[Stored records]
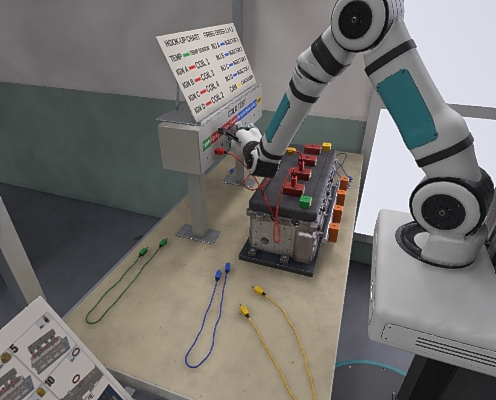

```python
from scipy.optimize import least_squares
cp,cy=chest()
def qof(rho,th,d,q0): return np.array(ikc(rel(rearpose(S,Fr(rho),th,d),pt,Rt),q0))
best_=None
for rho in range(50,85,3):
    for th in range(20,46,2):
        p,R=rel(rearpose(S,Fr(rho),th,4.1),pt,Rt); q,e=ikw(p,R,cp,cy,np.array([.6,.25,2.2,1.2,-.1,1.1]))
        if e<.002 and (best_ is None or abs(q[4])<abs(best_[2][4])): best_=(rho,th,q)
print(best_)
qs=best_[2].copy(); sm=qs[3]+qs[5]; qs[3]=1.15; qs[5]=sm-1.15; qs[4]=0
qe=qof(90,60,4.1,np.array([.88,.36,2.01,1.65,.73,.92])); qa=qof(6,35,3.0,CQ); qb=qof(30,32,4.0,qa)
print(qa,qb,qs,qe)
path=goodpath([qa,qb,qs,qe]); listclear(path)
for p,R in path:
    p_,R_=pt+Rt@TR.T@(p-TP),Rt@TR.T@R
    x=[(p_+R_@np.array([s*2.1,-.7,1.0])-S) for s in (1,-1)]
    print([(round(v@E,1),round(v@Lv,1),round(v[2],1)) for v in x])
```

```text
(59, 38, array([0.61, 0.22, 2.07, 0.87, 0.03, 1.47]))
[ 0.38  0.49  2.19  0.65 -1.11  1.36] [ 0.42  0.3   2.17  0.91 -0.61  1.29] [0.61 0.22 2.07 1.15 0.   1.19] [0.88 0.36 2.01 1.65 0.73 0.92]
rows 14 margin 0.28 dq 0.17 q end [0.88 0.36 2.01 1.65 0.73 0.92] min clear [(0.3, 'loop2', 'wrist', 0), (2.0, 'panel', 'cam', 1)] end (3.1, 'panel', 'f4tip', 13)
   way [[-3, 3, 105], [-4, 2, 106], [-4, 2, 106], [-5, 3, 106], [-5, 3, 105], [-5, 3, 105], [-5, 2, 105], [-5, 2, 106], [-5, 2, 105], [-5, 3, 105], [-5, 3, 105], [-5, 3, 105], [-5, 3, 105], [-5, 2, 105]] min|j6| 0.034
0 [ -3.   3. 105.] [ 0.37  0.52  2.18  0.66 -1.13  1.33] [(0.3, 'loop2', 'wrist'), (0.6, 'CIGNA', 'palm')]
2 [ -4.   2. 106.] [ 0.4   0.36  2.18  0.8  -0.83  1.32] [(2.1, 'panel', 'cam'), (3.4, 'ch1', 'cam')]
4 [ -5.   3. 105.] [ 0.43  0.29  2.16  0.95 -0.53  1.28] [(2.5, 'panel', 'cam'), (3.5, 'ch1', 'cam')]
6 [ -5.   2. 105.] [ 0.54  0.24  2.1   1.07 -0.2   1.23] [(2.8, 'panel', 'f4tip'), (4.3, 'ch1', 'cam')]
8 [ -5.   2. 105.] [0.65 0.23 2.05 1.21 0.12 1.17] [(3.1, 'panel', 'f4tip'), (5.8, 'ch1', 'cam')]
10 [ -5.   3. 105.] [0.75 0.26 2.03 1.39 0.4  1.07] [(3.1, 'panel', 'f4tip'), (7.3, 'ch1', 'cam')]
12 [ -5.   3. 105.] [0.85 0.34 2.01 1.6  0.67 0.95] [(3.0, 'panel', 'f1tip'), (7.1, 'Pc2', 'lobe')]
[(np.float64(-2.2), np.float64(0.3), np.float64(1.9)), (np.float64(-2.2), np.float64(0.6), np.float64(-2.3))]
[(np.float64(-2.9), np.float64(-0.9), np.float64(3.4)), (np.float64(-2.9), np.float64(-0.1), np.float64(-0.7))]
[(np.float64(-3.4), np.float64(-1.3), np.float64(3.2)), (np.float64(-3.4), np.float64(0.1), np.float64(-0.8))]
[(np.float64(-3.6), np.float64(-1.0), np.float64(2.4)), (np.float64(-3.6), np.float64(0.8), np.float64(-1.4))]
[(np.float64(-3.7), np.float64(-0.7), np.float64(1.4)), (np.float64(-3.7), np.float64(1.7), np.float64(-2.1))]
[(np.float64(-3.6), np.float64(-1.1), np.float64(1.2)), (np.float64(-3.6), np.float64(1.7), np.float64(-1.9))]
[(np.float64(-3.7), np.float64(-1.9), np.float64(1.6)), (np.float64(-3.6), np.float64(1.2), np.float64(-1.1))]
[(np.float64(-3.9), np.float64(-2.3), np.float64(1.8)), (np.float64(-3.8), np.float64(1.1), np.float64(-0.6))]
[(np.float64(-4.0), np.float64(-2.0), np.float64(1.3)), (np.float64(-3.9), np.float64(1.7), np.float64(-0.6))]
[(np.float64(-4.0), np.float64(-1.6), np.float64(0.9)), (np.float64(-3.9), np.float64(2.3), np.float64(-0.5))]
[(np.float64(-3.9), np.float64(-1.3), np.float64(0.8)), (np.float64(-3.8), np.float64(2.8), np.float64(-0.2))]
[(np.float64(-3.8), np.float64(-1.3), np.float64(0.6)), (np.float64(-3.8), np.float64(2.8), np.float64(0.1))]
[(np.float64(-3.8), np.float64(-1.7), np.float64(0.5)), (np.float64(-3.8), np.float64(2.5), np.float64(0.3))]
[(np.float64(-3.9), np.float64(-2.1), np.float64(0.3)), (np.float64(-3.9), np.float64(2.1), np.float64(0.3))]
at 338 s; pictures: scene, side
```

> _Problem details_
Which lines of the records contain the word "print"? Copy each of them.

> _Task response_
print(best_)
print(qa,qb,qs,qe)
    print([(round(v@E,1),round(v@Lv,1),round(v[2],1)) for v in x])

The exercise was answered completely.